US Sanctions Nobitex in Major Blow to Iran’s Crypto Network


US Sanctions Nobitex in Major Blow to Iran’s Crypto Network


  • US sanctioned Nobitex and 3 other Iranian crypto exchanges plus 4 Nobitex executives, for sanctions evasion.
  • Nobitex handled over 50% of Iran’s crypto transactions in 2025, processing more than $2.45 billion in volume.
  • The exchange allegedly facilitated IRGC and Central Bank of Iran payments to bypass Western sanctions.

The US Department of the Treasury blacklisted Iran’s dominant crypto ecosystem in a massive regulatory enforcement action. 

Analysts track the macroeconomic effects of these sanctions on localized liquidity pools on prediction markets like Kalshi.

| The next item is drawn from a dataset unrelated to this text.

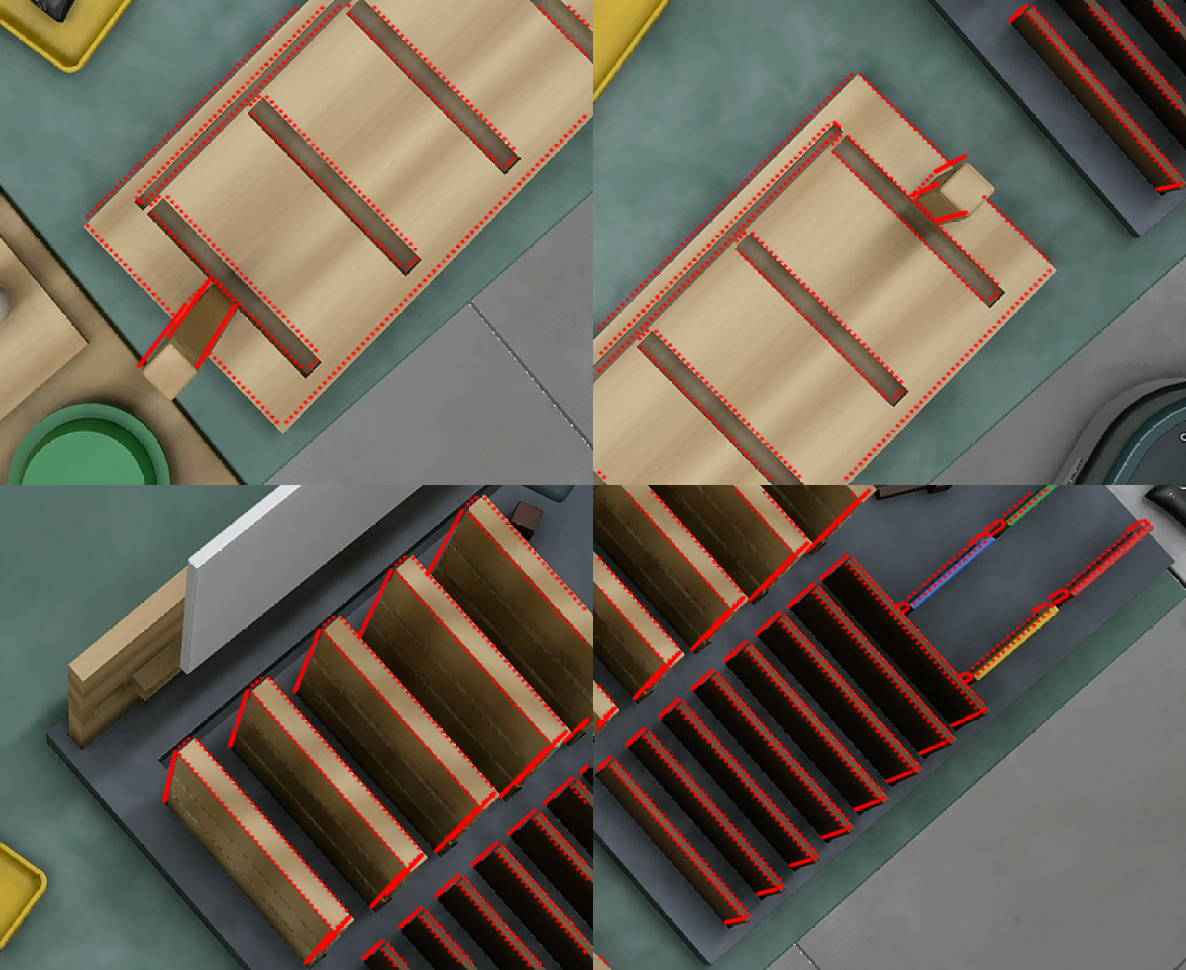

US Treasury Blacklists Nobitex Executives and Kalshi Market Focus

The US Treasury Department sanctioned Nobitex, Iran’s largest cryptocurrency exchange, as well as three other trading platforms operating in the nation.

These are part of the Trump administration’s “Economic Fury” campaign against Tehran’s financial networks.

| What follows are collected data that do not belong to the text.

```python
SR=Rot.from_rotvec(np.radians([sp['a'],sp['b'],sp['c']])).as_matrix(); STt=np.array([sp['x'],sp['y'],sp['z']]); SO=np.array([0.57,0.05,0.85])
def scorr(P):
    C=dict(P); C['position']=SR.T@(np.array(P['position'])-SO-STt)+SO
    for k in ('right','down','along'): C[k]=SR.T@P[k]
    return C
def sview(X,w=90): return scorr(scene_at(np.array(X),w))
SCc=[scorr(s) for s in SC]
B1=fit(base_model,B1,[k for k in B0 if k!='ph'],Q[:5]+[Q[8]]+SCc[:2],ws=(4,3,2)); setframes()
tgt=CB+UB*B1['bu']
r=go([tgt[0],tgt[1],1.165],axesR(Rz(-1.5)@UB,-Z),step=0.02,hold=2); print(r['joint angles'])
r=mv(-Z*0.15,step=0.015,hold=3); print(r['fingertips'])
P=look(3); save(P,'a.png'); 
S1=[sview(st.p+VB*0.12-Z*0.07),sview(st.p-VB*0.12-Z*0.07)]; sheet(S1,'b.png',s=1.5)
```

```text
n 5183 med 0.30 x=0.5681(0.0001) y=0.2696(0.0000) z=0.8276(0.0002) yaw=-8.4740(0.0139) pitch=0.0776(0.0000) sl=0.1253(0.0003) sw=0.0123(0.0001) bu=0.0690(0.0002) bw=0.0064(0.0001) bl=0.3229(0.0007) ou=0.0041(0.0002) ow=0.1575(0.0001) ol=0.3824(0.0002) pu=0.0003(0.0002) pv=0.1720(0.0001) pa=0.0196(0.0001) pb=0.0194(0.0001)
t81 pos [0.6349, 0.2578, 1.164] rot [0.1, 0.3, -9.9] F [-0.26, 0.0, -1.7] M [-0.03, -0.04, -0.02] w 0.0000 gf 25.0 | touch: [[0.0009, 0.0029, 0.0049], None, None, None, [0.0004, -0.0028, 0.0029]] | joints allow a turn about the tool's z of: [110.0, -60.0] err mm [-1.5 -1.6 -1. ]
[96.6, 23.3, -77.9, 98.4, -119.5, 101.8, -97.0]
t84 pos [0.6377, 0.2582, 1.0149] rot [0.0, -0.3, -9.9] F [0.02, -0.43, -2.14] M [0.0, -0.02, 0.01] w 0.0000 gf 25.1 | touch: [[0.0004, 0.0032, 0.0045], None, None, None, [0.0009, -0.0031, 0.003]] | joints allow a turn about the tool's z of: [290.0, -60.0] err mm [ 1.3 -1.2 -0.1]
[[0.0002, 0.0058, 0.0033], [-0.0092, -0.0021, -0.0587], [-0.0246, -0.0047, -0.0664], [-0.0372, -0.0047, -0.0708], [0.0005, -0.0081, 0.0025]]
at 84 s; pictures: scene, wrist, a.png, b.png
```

In addition, federal authorities banned four top executives at Nobitex, including CEO Seyed Ali Khoee and chairman Amir Hossein Rad.

This enforcement action, therefore, will have a significant impact on global access to capital for the leadership team that operates Iran’s digital infrastructure. 

In the meantime, global institutional investors use Kalshi to hedge against increased geopolitical and regulatory risks in emerging markets. 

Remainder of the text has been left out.